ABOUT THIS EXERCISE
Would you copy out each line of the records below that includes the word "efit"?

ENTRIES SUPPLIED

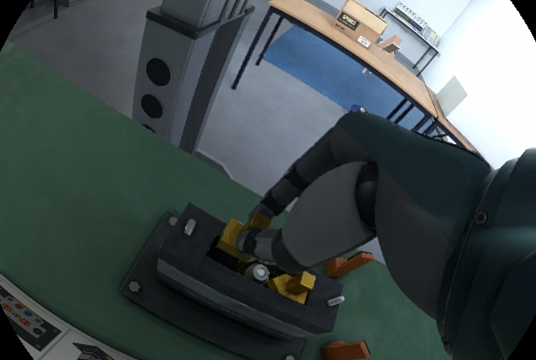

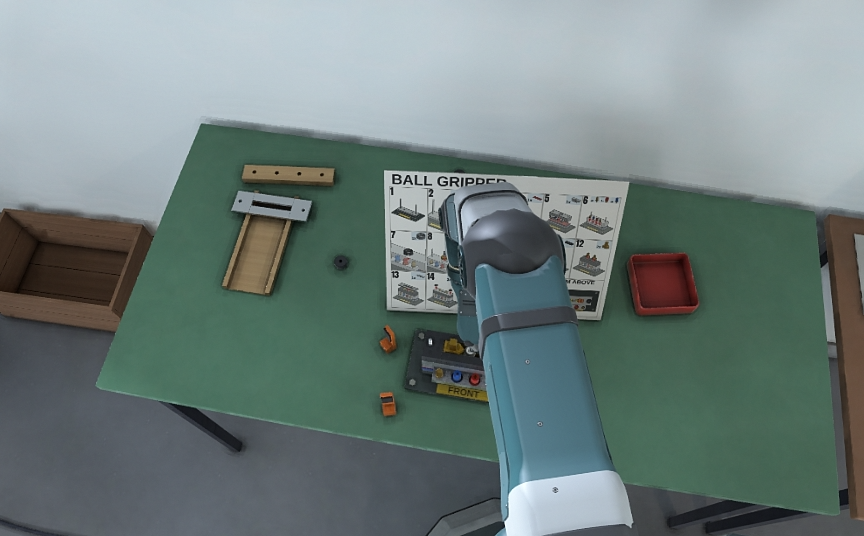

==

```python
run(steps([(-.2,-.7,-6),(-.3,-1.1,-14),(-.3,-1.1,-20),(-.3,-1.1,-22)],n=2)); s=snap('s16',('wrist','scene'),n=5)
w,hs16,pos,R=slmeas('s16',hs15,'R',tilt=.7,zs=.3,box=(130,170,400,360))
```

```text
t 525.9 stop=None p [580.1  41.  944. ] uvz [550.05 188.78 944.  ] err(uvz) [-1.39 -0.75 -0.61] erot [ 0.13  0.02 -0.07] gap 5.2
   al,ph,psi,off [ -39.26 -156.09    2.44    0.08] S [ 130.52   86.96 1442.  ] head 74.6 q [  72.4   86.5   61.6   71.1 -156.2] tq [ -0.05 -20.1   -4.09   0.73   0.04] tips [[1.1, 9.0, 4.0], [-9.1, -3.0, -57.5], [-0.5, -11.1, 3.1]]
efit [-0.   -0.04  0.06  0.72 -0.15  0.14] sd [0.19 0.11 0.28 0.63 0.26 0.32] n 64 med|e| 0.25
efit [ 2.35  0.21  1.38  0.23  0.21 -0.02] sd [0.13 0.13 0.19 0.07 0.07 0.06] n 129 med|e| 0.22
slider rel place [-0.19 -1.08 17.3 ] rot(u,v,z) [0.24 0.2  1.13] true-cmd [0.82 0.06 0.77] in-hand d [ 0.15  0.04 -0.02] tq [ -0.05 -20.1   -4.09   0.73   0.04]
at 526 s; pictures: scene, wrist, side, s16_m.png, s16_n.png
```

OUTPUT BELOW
efit [-0.   -0.04  0.06  0.72 -0.15  0.14] sd [0.19 0.11 0.28 0.63 0.26 0.32] n 64 med|e| 0.25
efit [ 2.35  0.21  1.38  0.23  0.21 -0.02] sd [0.13 0.13 0.19 0.07 0.07 0.06] n 129 med|e| 0.22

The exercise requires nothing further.